Помню тот вечер — очередное торжество, едва ли выделяющееся из массы своих подобий, но именно на нём оказалась странствующая сказительница. Старая женщина с глазами, видевшими слишком много. Среди былин и сказаний она прочла стихотворение — простое, но пронзительное. Хильда плакала, не скрывая слёз. Я улыбнулся тогда из-за её неожиданной сентиментальности, но слова врезались в память, и сейчас, спустя годы и целую жизнь, они вернулись ко мне:
'Ты у могилы не стой, не рыдай,
Нет меня там, не уснула я, знай:
Я — это тысячи лёгких ветров,
Я в лучезарном сиянье снегов,
Золото солнца пшеничных полей,
В тихом дожде этих пасмурных дней.
Если боишься с утра тишины,
Вихрем развею тревожные сны.
Я — птичий клин, что вдали отзвучит,
Яркие звёзды, что светят в ночи…
Ты у могилы не плачь и не стой,
Нет меня там, я жива, я с тобой! ' [1]
С каждой строкой, всплывающей в памяти, приходило понимание.
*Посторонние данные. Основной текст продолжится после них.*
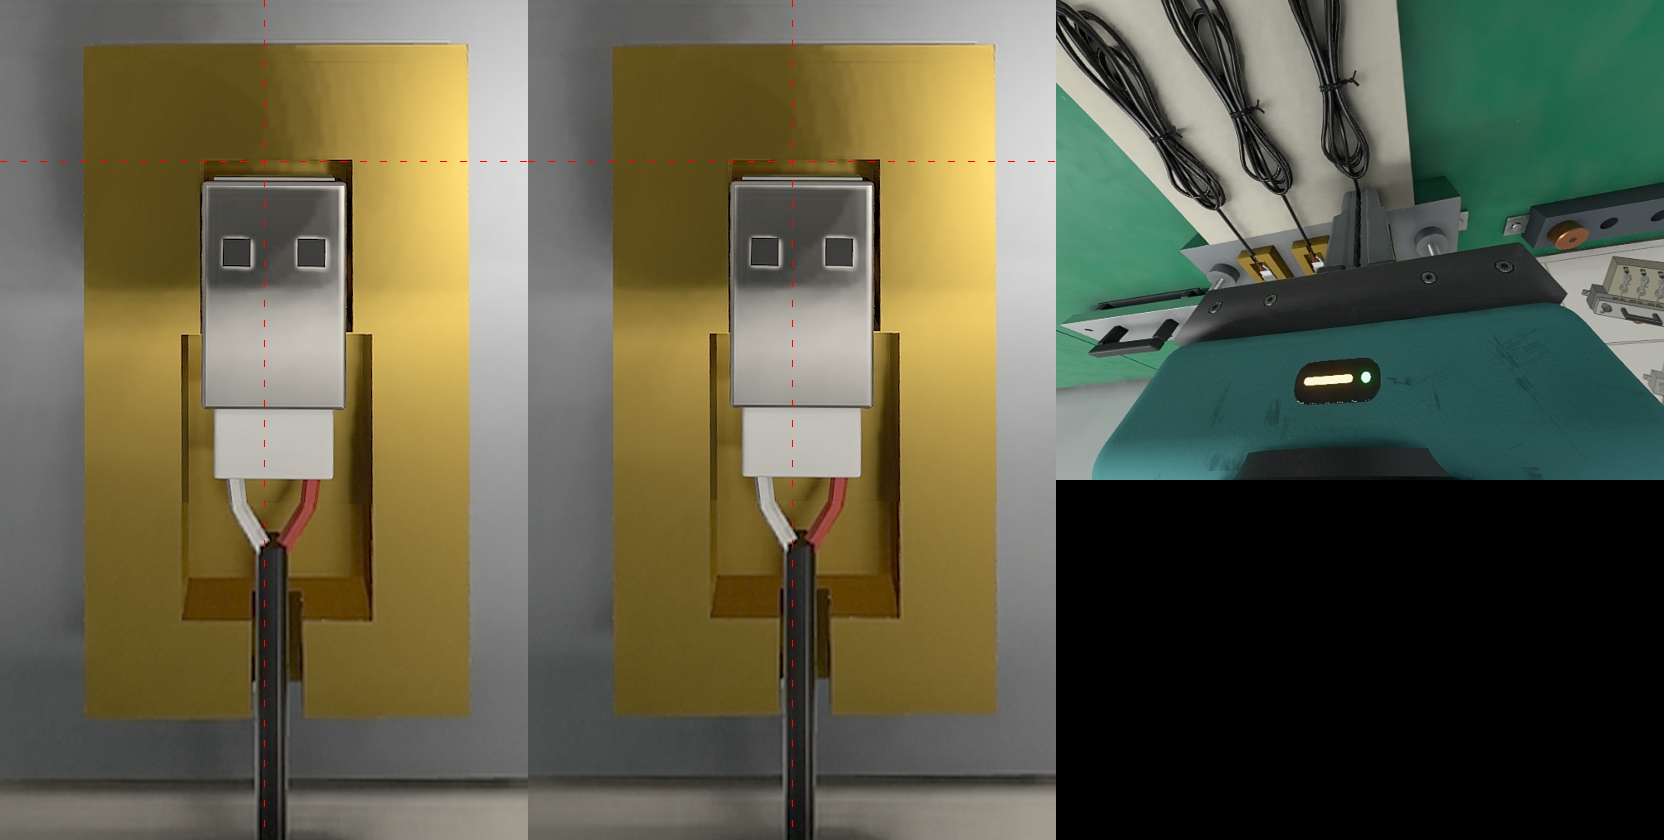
Я умер в том мире. Моё тело — прах, развеянный над полем последней битвы. Клятва любить до гроба — исполнена. И Хильда… она не хотела бы, чтобы я нёс траур через миры и жизни. Она бы первая подтолкнула меня вперёд.
Музыка замедлилась, переходя в нежную мелодию. Ярослава подняла голову, и наши взгляды встретились. В её серо-голубых глазах я увидел то же, что чувствовал сам — удивление, растерянность и что-то большее. Что-то, чему мы оба боялись дать имя.
Медленно, давая ей возможность отстраниться, я наклонился. Она не отодвинулась. Закрыла глаза, приподнялась на носочки.
Наши губы встретились в поцелуе — сначала неуверенном, словно мы оба забыли, как это делается. Потом Ярослава обвила руками мою шею, я притянул её ближе, и мир вокруг перестал существовать. Был только этот миг, это чувство, эта женщина в моих объятиях — не замена прошлому, но обещание будущего.
[1] Клэр Харнер — Бессмертие. Перевод Алексея Захарова.